As described in the book The Kennedy Detail, in preparation for any presidential visit to a new area, the Protective Research Section (PRS) of the Secret Service prepares a report and lists those individuals who have been identified as being a potential threat to the President. They have a master file of thousands of potential threat suspects, a top 400 list of those who are serious, and a top ten list with photos of those who are most likely to be an immediate threat.

“Agent Blaine loved doing advances,” McCubbin explains in The Kennedy Detail. “To him it was the most exciting and challenging part of being on the White House Detail. He’d much rather be coordinating security in a new city or foreign country than standing post on a dark night in Hyannis Port or Palm Beach, looking out at the black ocean. In reality, the advance work was 95 percent of the effort in guaranteeing the president’s safety on a trip. The political team put together the president’s itinerary and it was the Secret Service’s job to figure out how to move the president safely from one place to the next, how to secure every venue and every route. You had to think like an assassin.”

“The first stop before any advance was always the PRS. Located in the Executive Office Building (EOB), next door to the White House, the PRS offices were the nerve center for tracking threat cases.
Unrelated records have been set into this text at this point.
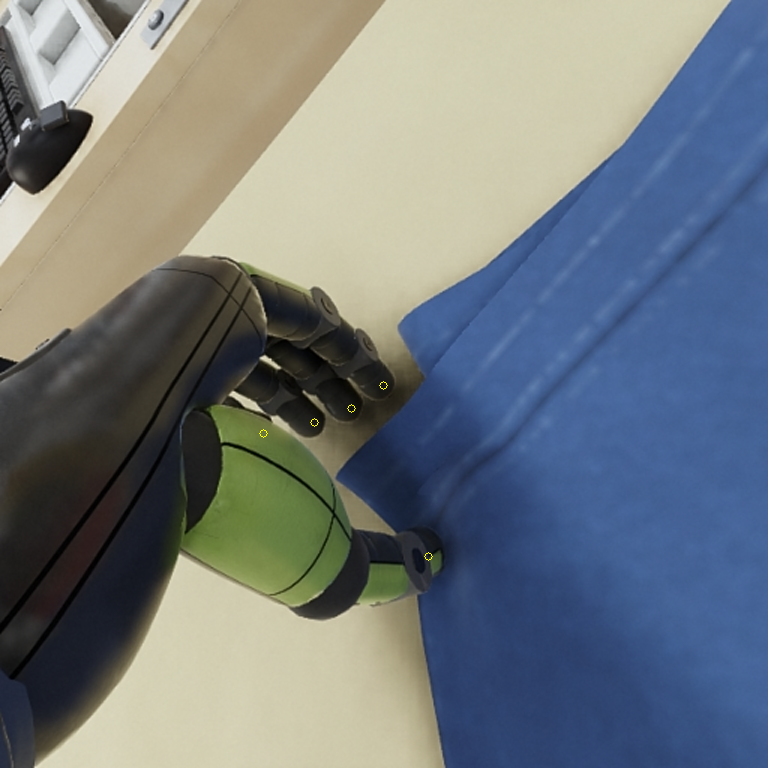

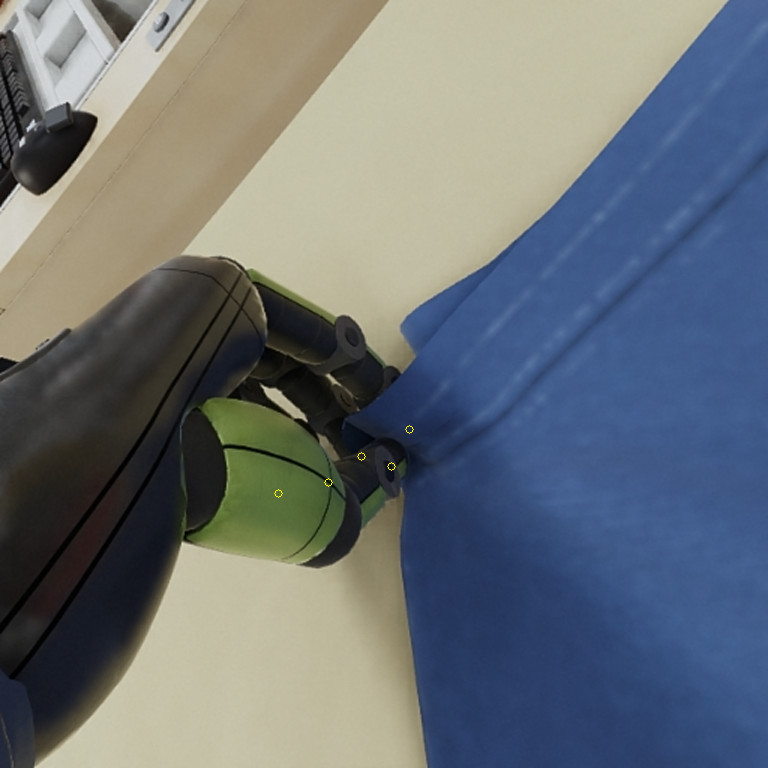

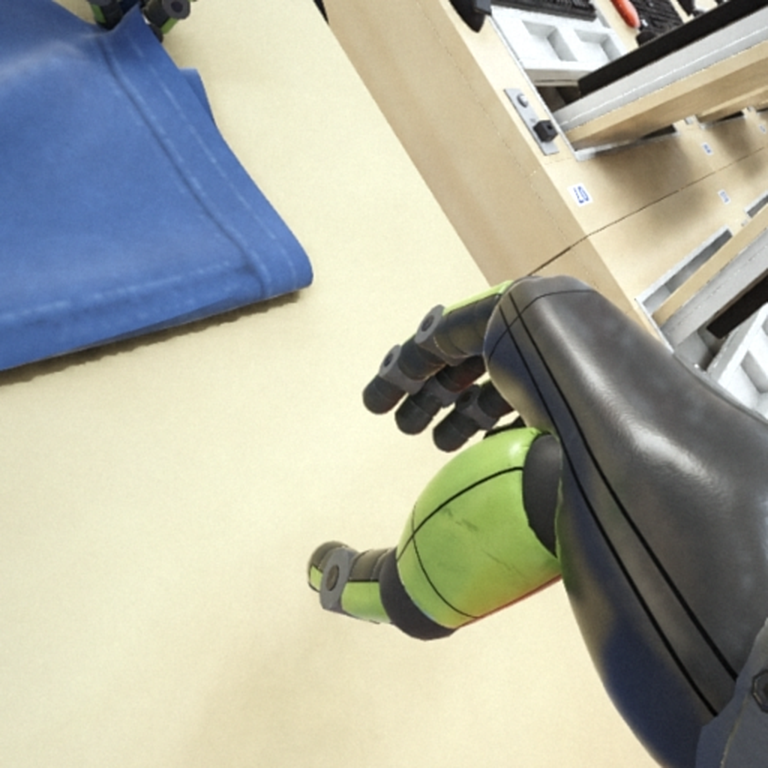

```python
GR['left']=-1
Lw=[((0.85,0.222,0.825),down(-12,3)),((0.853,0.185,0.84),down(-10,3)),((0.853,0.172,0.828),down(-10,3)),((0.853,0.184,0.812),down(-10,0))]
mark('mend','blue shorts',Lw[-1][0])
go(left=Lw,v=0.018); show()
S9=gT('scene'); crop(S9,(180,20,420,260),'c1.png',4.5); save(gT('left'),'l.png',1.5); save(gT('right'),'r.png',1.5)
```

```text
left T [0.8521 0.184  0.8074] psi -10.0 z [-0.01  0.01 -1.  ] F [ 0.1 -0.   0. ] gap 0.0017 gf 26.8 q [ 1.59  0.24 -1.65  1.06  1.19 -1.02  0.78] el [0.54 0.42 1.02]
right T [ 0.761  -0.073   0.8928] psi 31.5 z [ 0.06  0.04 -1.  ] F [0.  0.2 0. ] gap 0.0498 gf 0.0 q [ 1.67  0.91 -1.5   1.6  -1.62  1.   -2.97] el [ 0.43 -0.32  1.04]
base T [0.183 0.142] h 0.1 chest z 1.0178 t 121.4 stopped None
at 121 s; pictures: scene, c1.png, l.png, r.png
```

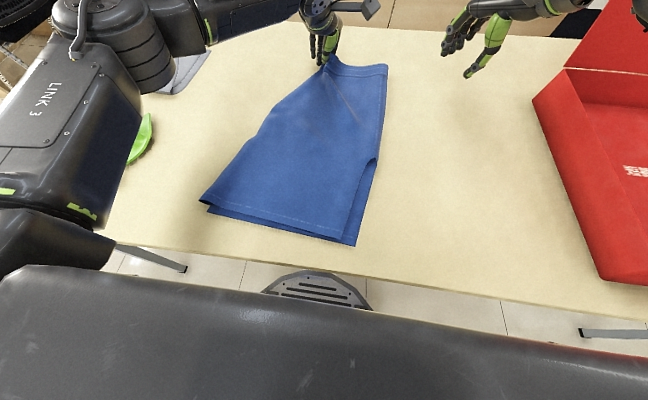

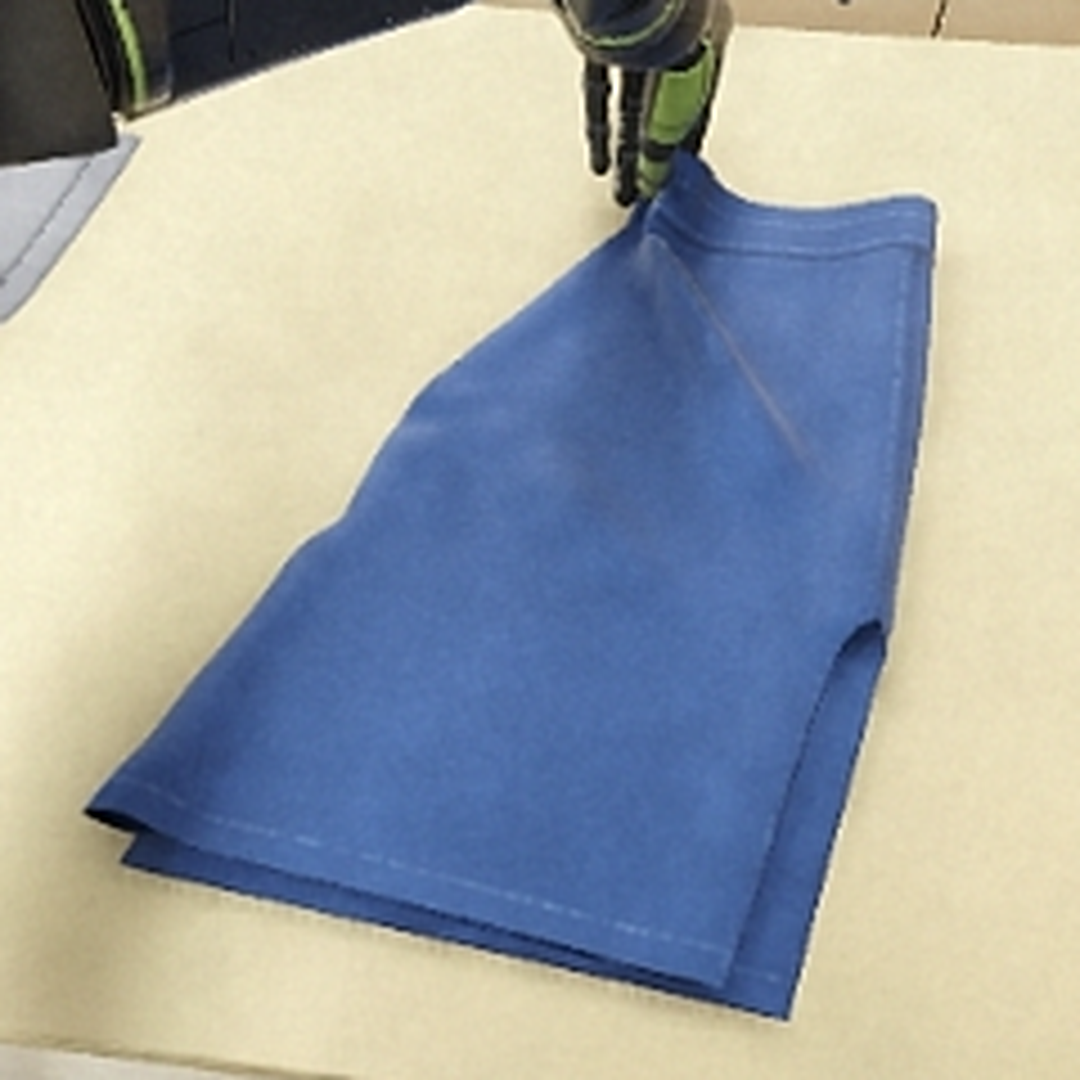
Any time there was a threat made against the president’s life – whether it was a written letter, a phone call, details gathered from an informant, field investigation or an unstable person trying to get inside the Northwest Gate of the White House – an investigative report was initiated and a case file number issued. A PRS agent would type the report on carbon paper so there would be multiple copies, noting the threat maker’s name, last known address, a synopsis of the threats made, a description of the person, and their medical history, if known.”

“Cases were analyzed and categorized according to the seriousness of the threat. They ranged from ‘extremely dangerous’ to the innocuous ‘gate crasher.’….Whenever somebody made a threat against the president, they would be categorized as a permanent risk. There’d be an evaluation, the individual would be monitored, and the case file would remain in the Protective Research file for as long as the person was still alive. It wasn’t uncommon that a person who made a threat against one president would continue making threats against each subsequent president. This could go on for thirty or forty years, so some of the cases files were pretty thick.

“The records room of the PRS office contained rows and rows of gray metal four-draw file cabinets that held thousands of threat suspects files, organized by case number. There were smaller file cabinets where index cars of each suspect were organized both geographically and alphabetically. The cards were cross-referenced to the case files. Thus if you knew either the name of a suspect or their last known location, you could go to the small index drawers, locate the card, which would the case number on it, then go to the large filing cabinets to get the master file.”

“The most serious threat suspects were the ones on the flash cards every agent carried with them at all times. It was the nature of threat makers to wander as vagabonds or itinerants, moving from town to town or state to state. You never knew when or where one of them might show up.”

Protective Research Section

Current Active Threats – 1963

1. Stanley Berman – professional gate crasher.
2. Carl Brookman – on record with FBI subversive activities in the Nazi Part and possible association with the Communist Part. Possesses firearm.
3. William Robert Bennett – disabled veteran.
4. John Francis Donovan – letter and telegram writer. Considered a nuisance.
5. Johnnie Mae Hackworth – letter writer, religious fanatic who made threats against the president, arrested in 1955 and 1960.
6. Josef Molt Mroz – picketer and “Polish freedom fighter.”
7. Barney Grant Powell – threatened Truman, extreme temper, violent man with assault background, carries firearms.
8. Peppi Duran Flores – threatened Vice President Johnson. Says he is a communist and pro-Castro.
9. Wayne L. Gainery – claimed the KKK authorized him to kill the President in 1963. Teenager.
10. John William Warrington – mental; wrote five letters threatening JFK for his association with Martin Luther King, Jr.; says he will by lying in ambush in Florida.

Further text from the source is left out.